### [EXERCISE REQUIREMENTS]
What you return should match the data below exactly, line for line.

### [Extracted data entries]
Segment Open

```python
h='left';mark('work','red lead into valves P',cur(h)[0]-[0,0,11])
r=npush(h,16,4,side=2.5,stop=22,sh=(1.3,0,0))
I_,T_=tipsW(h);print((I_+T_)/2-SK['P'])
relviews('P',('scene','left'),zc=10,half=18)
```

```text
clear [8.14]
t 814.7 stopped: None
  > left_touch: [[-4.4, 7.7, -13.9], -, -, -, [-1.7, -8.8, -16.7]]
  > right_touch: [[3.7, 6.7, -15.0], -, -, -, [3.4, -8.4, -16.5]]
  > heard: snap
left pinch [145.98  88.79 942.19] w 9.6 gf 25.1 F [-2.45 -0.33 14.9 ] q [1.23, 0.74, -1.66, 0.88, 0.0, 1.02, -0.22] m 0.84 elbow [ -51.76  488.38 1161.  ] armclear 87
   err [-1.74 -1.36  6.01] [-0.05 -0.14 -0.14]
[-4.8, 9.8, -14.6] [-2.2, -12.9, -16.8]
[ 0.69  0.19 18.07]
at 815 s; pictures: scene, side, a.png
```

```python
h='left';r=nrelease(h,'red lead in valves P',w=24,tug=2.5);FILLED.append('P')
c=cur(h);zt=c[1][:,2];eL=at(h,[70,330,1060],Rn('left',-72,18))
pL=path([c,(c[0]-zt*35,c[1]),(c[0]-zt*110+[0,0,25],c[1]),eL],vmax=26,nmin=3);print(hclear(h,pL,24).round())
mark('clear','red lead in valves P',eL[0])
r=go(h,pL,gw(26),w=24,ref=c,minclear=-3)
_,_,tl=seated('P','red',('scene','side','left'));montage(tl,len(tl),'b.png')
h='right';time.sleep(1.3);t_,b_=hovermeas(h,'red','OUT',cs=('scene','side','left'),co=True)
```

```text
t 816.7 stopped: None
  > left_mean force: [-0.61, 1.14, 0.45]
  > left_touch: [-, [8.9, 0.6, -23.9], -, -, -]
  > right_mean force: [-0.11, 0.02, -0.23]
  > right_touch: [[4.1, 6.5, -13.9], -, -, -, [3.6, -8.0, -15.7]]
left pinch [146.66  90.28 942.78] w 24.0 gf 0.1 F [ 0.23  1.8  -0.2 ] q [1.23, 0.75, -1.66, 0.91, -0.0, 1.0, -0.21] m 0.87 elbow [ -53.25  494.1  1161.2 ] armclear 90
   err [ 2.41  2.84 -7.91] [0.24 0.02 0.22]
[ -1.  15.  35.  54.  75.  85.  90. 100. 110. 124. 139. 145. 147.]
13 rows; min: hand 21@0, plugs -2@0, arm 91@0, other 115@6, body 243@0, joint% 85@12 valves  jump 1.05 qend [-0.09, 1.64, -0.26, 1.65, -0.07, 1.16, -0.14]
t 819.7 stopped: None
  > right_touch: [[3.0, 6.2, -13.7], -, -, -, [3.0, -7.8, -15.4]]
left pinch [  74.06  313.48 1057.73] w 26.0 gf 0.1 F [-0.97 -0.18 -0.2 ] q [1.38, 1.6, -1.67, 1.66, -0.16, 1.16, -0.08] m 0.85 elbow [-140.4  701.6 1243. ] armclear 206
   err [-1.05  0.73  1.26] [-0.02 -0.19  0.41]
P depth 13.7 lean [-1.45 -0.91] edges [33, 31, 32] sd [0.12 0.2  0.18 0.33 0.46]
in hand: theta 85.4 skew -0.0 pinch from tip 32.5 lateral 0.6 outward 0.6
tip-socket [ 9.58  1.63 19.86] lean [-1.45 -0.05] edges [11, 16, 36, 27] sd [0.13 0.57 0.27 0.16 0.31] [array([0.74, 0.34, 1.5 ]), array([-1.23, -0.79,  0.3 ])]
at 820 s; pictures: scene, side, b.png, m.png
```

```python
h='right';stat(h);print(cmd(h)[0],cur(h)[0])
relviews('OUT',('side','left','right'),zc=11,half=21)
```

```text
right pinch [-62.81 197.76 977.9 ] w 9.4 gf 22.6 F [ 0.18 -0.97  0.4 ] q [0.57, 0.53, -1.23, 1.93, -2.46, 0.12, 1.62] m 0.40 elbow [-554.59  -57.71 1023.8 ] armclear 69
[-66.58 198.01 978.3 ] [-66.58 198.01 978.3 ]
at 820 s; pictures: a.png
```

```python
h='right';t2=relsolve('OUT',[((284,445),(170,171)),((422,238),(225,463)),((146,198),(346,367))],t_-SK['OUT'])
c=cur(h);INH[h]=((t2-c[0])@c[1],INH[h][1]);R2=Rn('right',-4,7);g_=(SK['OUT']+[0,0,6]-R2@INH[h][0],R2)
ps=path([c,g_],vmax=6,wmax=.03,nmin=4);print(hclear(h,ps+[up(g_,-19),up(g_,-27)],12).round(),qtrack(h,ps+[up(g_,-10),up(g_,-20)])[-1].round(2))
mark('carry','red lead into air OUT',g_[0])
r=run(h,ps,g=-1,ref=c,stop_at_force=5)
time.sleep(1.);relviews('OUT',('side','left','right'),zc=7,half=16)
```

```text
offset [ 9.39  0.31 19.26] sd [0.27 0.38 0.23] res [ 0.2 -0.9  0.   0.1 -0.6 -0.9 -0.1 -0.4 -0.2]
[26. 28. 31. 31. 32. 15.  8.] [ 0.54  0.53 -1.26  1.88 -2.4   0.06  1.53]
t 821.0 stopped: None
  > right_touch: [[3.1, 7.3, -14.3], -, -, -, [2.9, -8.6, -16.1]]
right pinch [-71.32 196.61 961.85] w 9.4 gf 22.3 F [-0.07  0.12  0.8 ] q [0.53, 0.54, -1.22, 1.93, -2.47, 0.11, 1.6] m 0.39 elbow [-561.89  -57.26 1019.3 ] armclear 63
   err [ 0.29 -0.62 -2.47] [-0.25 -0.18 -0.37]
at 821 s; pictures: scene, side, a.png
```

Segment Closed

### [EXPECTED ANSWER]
```python
h='left';mark('work','red lead into valves P',cur(h)[0]-[0,0,11])
r=npush(h,16,4,side=2.5,stop=22,sh=(1.3,0,0))
I_,T_=tipsW(h);print((I_+T_)/2-SK['P'])
relviews('P',('scene','left'),zc=10,half=18)
```

```text
clear [8.14]
t 814.7 stopped: None
  > left_touch: [[-4.4, 7.7, -13.9], -, -, -, [-1.7, -8.8, -16.7]]
  > right_touch: [[3.7, 6.7, -15.0], -, -, -, [3.4, -8.4, -16.5]]
  > heard: snap
left pinch [145.98  88.79 942.19] w 9.6 gf 25.1 F [-2.45 -0.33 14.9 ] q [1.23, 0.74, -1.66, 0.88, 0.0, 1.02, -0.22] m 0.84 elbow [ -51.76  488.38 1161.  ] armclear 87
   err [-1.74 -1.36  6.01] [-0.05 -0.14 -0.14]
[-4.8, 9.8, -14.6] [-2.2, -12.9, -16.8]
[ 0.69  0.19 18.07]
at 815 s; pictures: scene, side, a.png
```

```python
h='left';r=nrelease(h,'red lead in valves P',w=24,tug=2.5);FILLED.append('P')
c=cur(h);zt=c[1][:,2];eL=at(h,[70,330,1060],Rn('left',-72,18))
pL=path([c,(c[0]-zt*35,c[1]),(c[0]-zt*110+[0,0,25],c[1]),eL],vmax=26,nmin=3);print(hclear(h,pL,24).round())
mark('clear','red lead in valves P',eL[0])
r=go(h,pL,gw(26),w=24,ref=c,minclear=-3)
_,_,tl=seated('P','red',('scene','side','left'));montage(tl,len(tl),'b.png')
h='right';time.sleep(1.3);t_,b_=hovermeas(h,'red','OUT',cs=('scene','side','left'),co=True)
```

```text
t 816.7 stopped: None
  > left_mean force: [-0.61, 1.14, 0.45]
  > left_touch: [-, [8.9, 0.6, -23.9], -, -, -]
  > right_mean force: [-0.11, 0.02, -0.23]
  > right_touch: [[4.1, 6.5, -13.9], -, -, -, [3.6, -8.0, -15.7]]
left pinch [146.66  90.28 942.78] w 24.0 gf 0.1 F [ 0.23  1.8  -0.2 ] q [1.23, 0.75, -1.66, 0.91, -0.0, 1.0, -0.21] m 0.87 elbow [ -53.25  494.1  1161.2 ] armclear 90
   err [ 2.41  2.84 -7.91] [0.24 0.02 0.22]
[ -1.  15.  35.  54.  75.  85.  90. 100. 110. 124. 139. 145. 147.]
13 rows; min: hand 21@0, plugs -2@0, arm 91@0, other 115@6, body 243@0, joint% 85@12 valves  jump 1.05 qend [-0.09, 1.64, -0.26, 1.65, -0.07, 1.16, -0.14]
t 819.7 stopped: None
  > right_touch: [[3.0, 6.2, -13.7], -, -, -, [3.0, -7.8, -15.4]]
left pinch [  74.06  313.48 1057.73] w 26.0 gf 0.1 F [-0.97 -0.18 -0.2 ] q [1.38, 1.6, -1.67, 1.66, -0.16, 1.16, -0.08] m 0.85 elbow [-140.4  701.6 1243. ] armclear 206
   err [-1.05  0.73  1.26] [-0.02 -0.19  0.41]
P depth 13.7 lean [-1.45 -0.91] edges [33, 31, 32] sd [0.12 0.2  0.18 0.33 0.46]
in hand: theta 85.4 skew -0.0 pinch from tip 32.5 lateral 0.6 outward 0.6
tip-socket [ 9.58  1.63 19.86] lean [-1.45 -0.05] edges [11, 16, 36, 27] sd [0.13 0.57 0.27 0.16 0.31] [array([0.74, 0.34, 1.5 ]), array([-1.23, -0.79,  0.3 ])]
at 820 s; pictures: scene, side, b.png, m.png
```

```python
h='right';stat(h);print(cmd(h)[0],cur(h)[0])
relviews('OUT',('side','left','right'),zc=11,half=21)
```

```text
right pinch [-62.81 197.76 977.9 ] w 9.4 gf 22.6 F [ 0.18 -0.97  0.4 ] q [0.57, 0.53, -1.23, 1.93, -2.46, 0.12, 1.62] m 0.40 elbow [-554.59  -57.71 1023.8 ] armclear 69
[-66.58 198.01 978.3 ] [-66.58 198.01 978.3 ]
at 820 s; pictures: a.png
```

```python
h='right';t2=relsolve('OUT',[((284,445),(170,171)),((422,238),(225,463)),((146,198),(346,367))],t_-SK['OUT'])
c=cur(h);INH[h]=((t2-c[0])@c[1],INH[h][1]);R2=Rn('right',-4,7);g_=(SK['OUT']+[0,0,6]-R2@INH[h][0],R2)
ps=path([c,g_],vmax=6,wmax=.03,nmin=4);print(hclear(h,ps+[up(g_,-19),up(g_,-27)],12).round(),qtrack(h,ps+[up(g_,-10),up(g_,-20)])[-1].round(2))
mark('carry','red lead into air OUT',g_[0])
r=run(h,ps,g=-1,ref=c,stop_at_force=5)
time.sleep(1.);relviews('OUT',('side','left','right'),zc=7,half=16)
```

```text
offset [ 9.39  0.31 19.26] sd [0.27 0.38 0.23] res [ 0.2 -0.9  0.   0.1 -0.6 -0.9 -0.1 -0.4 -0.2]
[26. 28. 31. 31. 32. 15.  8.] [ 0.54  0.53 -1.26  1.88 -2.4   0.06  1.53]
t 821.0 stopped: None
  > right_touch: [[3.1, 7.3, -14.3], -, -, -, [2.9, -8.6, -16.1]]
right pinch [-71.32 196.61 961.85] w 9.4 gf 22.3 F [-0.07  0.12  0.8 ] q [0.53, 0.54, -1.22, 1.93, -2.47, 0.11, 1.6] m 0.39 elbow [-561.89  -57.26 1019.3 ] armclear 63
   err [ 0.29 -0.62 -2.47] [-0.25 -0.18 -0.37]
at 821 s; pictures: scene, side, a.png
```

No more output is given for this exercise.